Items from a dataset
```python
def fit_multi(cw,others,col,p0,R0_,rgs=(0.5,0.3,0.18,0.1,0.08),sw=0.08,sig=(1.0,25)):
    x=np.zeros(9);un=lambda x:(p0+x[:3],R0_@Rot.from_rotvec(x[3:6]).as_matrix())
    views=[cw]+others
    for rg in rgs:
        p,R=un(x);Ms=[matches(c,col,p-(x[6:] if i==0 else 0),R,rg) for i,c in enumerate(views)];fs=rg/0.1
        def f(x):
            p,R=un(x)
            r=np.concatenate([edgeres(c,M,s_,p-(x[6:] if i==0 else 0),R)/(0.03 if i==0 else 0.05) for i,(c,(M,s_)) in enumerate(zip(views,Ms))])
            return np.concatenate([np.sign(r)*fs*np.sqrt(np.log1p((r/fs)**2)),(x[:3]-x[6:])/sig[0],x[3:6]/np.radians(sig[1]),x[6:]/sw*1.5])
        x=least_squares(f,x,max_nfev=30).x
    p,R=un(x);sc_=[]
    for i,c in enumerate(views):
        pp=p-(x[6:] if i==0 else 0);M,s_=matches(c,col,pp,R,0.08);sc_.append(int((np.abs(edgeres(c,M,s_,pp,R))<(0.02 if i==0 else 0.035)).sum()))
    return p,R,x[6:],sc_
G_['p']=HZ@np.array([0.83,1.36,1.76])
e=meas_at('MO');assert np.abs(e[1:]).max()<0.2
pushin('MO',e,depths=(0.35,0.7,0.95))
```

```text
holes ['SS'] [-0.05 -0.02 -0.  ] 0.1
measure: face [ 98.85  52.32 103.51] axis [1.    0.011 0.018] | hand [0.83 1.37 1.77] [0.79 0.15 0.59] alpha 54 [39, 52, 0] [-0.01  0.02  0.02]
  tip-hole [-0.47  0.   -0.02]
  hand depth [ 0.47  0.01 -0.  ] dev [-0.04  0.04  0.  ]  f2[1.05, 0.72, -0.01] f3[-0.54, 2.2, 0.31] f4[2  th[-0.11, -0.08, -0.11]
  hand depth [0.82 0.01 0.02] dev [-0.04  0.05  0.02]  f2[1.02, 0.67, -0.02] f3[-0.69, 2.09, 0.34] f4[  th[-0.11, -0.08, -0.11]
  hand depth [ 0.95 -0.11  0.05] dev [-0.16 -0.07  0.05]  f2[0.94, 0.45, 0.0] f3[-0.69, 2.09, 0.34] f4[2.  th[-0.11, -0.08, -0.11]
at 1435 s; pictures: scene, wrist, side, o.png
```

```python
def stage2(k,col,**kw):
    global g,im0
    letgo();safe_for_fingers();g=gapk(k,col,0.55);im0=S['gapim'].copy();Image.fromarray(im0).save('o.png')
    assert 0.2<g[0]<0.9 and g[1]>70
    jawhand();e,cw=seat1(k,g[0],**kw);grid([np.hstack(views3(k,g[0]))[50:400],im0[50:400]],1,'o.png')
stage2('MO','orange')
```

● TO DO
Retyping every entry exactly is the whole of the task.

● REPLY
```python
def fit_multi(cw,others,col,p0,R0_,rgs=(0.5,0.3,0.18,0.1,0.08),sw=0.08,sig=(1.0,25)):
    x=np.zeros(9);un=lambda x:(p0+x[:3],R0_@Rot.from_rotvec(x[3:6]).as_matrix())
    views=[cw]+others
    for rg in rgs:
        p,R=un(x);Ms=[matches(c,col,p-(x[6:] if i==0 else 0),R,rg) for i,c in enumerate(views)];fs=rg/0.1
        def f(x):
            p,R=un(x)
            r=np.concatenate([edgeres(c,M,s_,p-(x[6:] if i==0 else 0),R)/(0.03 if i==0 else 0.05) for i,(c,(M,s_)) in enumerate(zip(views,Ms))])
            return np.concatenate([np.sign(r)*fs*np.sqrt(np.log1p((r/fs)**2)),(x[:3]-x[6:])/sig[0],x[3:6]/np.radians(sig[1]),x[6:]/sw*1.5])
        x=least_squares(f,x,max_nfev=30).x
    p,R=un(x);sc_=[]
    for i,c in enumerate(views):
        pp=p-(x[6:] if i==0 else 0);M,s_=matches(c,col,pp,R,0.08);sc_.append(int((np.abs(edgeres(c,M,s_,pp,R))<(0.02 if i==0 else 0.035)).sum()))
    return p,R,x[6:],sc_
G_['p']=HZ@np.array([0.83,1.36,1.76])
e=meas_at('MO');assert np.abs(e[1:]).max()<0.2
pushin('MO',e,depths=(0.35,0.7,0.95))
```

```text
holes ['SS'] [-0.05 -0.02 -0.  ] 0.1
measure: face [ 98.85  52.32 103.51] axis [1.    0.011 0.018] | hand [0.83 1.37 1.77] [0.79 0.15 0.59] alpha 54 [39, 52, 0] [-0.01  0.02  0.02]
  tip-hole [-0.47  0.   -0.02]
  hand depth [ 0.47  0.01 -0.  ] dev [-0.04  0.04  0.  ]  f2[1.05, 0.72, -0.01] f3[-0.54, 2.2, 0.31] f4[2  th[-0.11, -0.08, -0.11]
  hand depth [0.82 0.01 0.02] dev [-0.04  0.05  0.02]  f2[1.02, 0.67, -0.02] f3[-0.69, 2.09, 0.34] f4[  th[-0.11, -0.08, -0.11]
  hand depth [ 0.95 -0.11  0.05] dev [-0.16 -0.07  0.05]  f2[0.94, 0.45, 0.0] f3[-0.69, 2.09, 0.34] f4[2.  th[-0.11, -0.08, -0.11]
at 1435 s; pictures: scene, wrist, side, o.png
```

```python
def stage2(k,col,**kw):
    global g,im0
    letgo();safe_for_fingers();g=gapk(k,col,0.55);im0=S['gapim'].copy();Image.fromarray(im0).save('o.png')
    assert 0.2<g[0]<0.9 and g[1]>70
    jawhand();e,cw=seat1(k,g[0],**kw);grid([np.hstack(views3(k,g[0]))[50:400],im0[50:400]],1,'o.png')
stage2('MO','orange')
```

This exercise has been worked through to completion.